Sipakatau biasa diartikan dengan saling memanusiakan. Sipakatau mengandung makna saling menjadikan manusia atau saling menghadirkan sebagai entitas yang memiliki kesadaran terhadap diri dan kehidupannya. Sipakatau berprinsip bahwa ketika Aku manusia maka Engkau pun adalah manusia, ketika Engkau adalah manusia maka Aku pun adalah manusia. Prinsip ini tidak mengenal status sosial, agama, dan keturunan atau ras seseorang. Sipakatau mengandung makna ke-saling-an atau “hubungan yang saling” di antara sesama manusia. Adapun bahasa Buber itu disebut dengan relation is mutual, yang di dalamnya tidak mengandung objek di antara yang “saling”, dan yang ada adalah keduanya merupakan subjek.

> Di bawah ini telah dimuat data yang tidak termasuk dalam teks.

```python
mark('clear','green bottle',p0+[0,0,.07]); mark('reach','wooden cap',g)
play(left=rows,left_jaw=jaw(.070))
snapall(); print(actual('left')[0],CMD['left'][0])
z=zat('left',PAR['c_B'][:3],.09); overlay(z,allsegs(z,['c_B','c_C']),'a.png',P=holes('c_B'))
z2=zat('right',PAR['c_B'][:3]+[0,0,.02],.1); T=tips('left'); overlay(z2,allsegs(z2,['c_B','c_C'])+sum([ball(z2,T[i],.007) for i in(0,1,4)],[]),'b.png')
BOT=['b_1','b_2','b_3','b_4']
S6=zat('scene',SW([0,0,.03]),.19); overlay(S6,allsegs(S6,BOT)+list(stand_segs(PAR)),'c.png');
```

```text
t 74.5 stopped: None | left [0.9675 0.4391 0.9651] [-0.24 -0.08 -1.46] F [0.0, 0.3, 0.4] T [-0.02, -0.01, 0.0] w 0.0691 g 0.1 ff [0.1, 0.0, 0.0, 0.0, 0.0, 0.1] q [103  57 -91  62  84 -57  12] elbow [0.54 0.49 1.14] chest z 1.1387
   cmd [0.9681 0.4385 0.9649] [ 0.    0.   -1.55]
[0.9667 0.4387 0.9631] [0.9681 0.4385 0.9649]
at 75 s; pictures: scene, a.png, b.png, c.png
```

Sipakatui ri padammu rupa taue merupakan ungkapan dalam bahasa Bugis yang berarti manusiakanlah sesama manusia. Adapun ungkapan tersebut mengandung makna ke-saling-an di antara sesama manusia, dan juga mengandung makna tidak mengenal perbedaan. Makna ke-saling-an bisa ditemukan pada kata pakataui ( manusiakanlah).
Sementara itu, yang mengandung makna tidak mengenal perbedaan bisa dilihat pada kalimat ri padammu rupa taue. Kalimat tersebut mengandung makna bahwa rupa tau adalah entitas makhluk yang berkesadaran yaitu manusia, tanpa ada unsur pembeda di antara sesama rupa tau atau manusia. Jadi, setiap rupa tau atau manusia harus mendapat perlakuan sesuai martabatnya sebagai manusia tanpa mengenal unsur-unsur pembeda. Apakah dia manusia berkulit hitam atau berkulit putih, Austronesia atau Melanesia, Bugis atau Jawa, Hindu atau Islam, perempuan atau laki-laki, selama mereka adalah seorang manusia maka harus mendapat perlakuan sebagai manusia layaknya seperti diri kita sendiri. Hal semacam itu diuraikan oleh Mattulada dalam bukunya, yang menjelaskan tentang nilai-nilai kemanusiaan yang terkandung dalam sebuah naskah Bugis kuno yang berjudul Latoa.
Referensi:
Mattulada, 1995, Latoa, Suatu Lukisan Analitis Terhadap Antropologi Politik Orang Bugis, Cetakan ke-2, Hasanuddin University Press, Makassar. Badewi 2015, Relasi Antar Manusia Dalam Nilai-Nilai Budaya: Perpektif Filsafat Dialogis Martin Bube, Jurnal Filsafat, 25, 1.